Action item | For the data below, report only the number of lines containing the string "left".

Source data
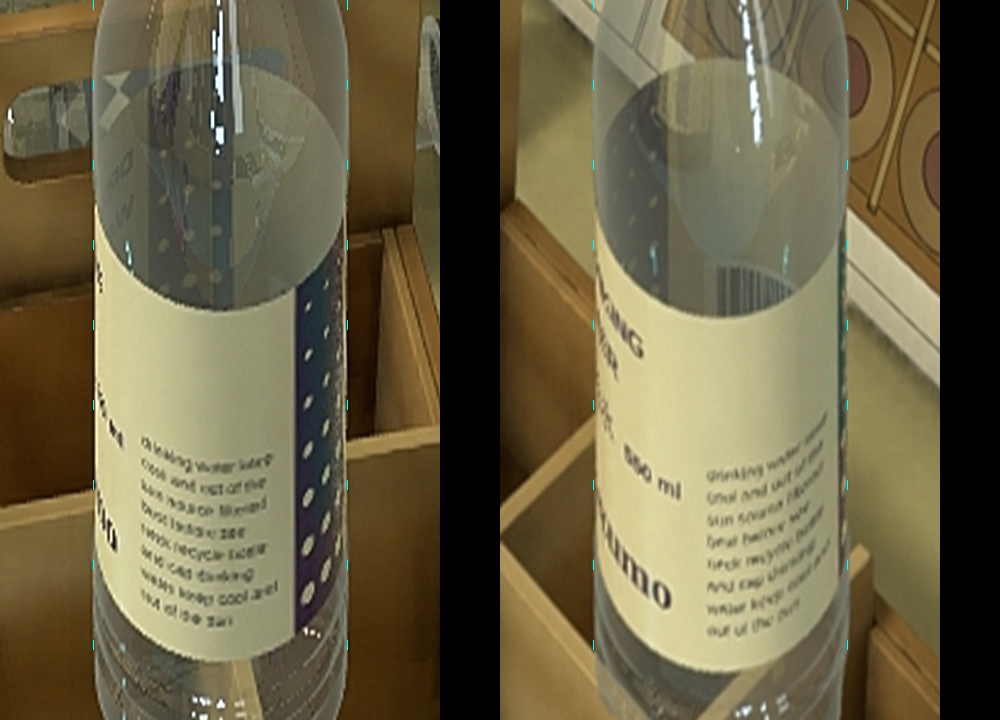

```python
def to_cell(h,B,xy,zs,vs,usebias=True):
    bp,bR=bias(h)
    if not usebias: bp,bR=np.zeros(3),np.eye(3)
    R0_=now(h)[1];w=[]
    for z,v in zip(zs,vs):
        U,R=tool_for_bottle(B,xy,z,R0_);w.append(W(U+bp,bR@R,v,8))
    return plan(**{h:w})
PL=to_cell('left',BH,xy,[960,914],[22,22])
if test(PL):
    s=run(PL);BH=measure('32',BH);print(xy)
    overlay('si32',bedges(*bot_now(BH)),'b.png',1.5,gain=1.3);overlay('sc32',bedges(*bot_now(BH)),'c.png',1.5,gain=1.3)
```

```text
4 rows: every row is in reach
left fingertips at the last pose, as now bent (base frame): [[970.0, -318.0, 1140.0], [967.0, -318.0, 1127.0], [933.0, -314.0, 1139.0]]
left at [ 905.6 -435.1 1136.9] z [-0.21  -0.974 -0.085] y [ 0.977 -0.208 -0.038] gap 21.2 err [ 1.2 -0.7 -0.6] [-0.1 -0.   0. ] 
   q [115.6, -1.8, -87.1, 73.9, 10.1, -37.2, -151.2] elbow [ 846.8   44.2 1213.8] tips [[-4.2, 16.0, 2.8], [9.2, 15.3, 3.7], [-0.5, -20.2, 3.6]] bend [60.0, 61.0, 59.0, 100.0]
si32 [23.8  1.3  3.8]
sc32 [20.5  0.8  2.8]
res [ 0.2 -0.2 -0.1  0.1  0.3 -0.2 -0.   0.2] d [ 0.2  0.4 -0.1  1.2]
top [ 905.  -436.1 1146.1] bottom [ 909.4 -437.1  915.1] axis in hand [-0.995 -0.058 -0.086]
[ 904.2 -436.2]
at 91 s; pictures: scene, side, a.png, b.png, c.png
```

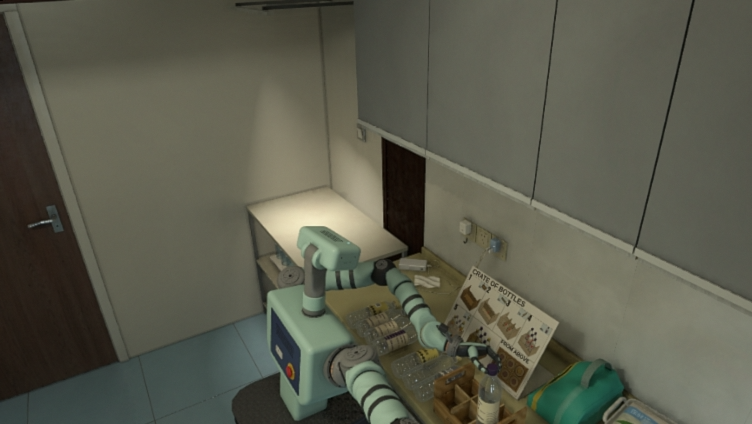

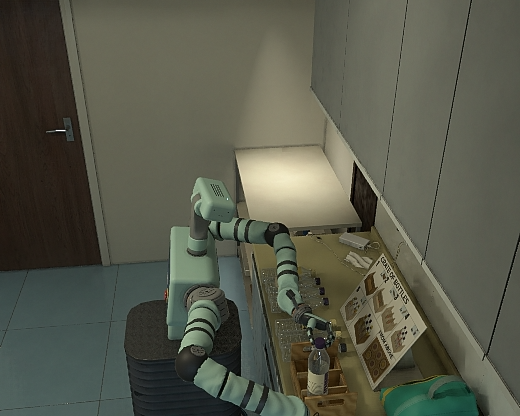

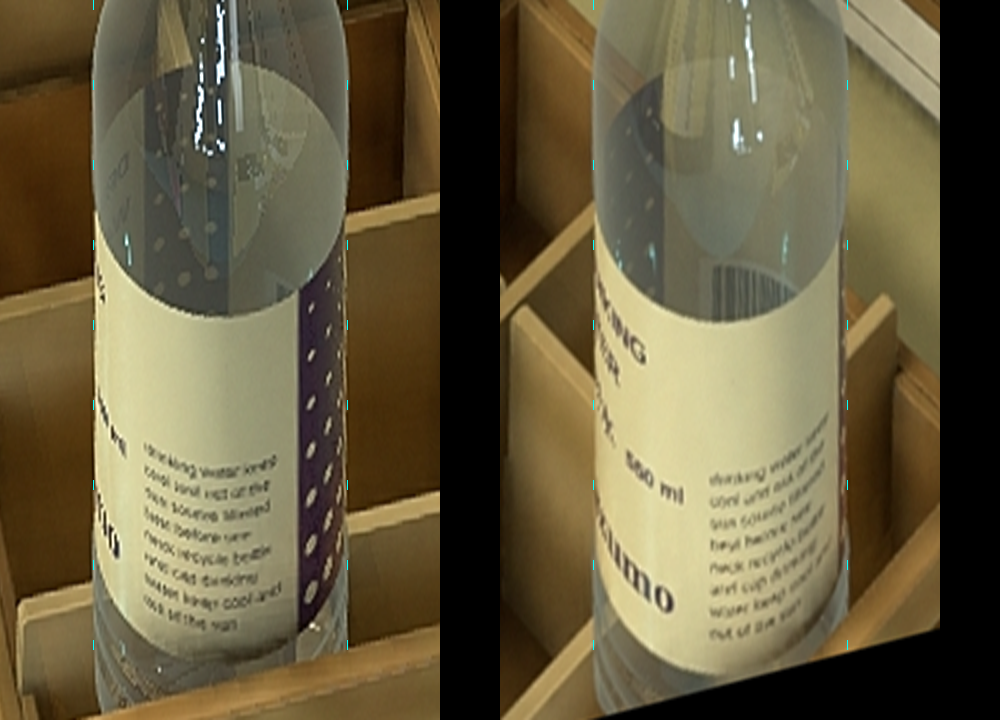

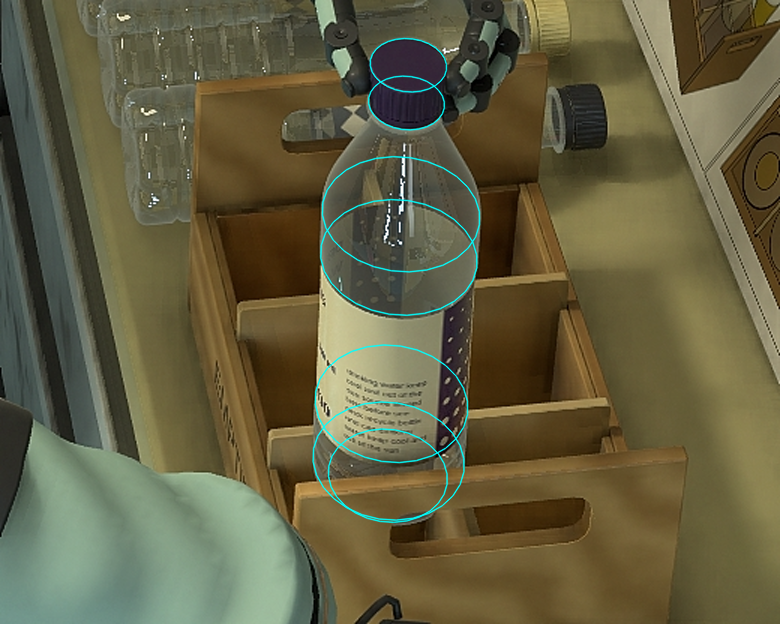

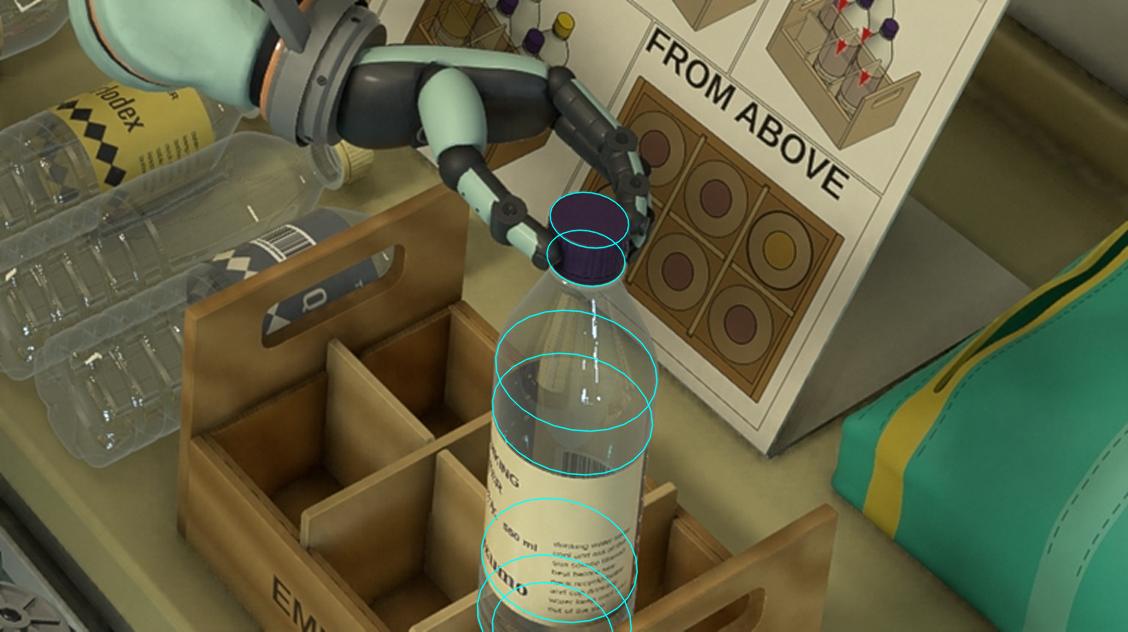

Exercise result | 3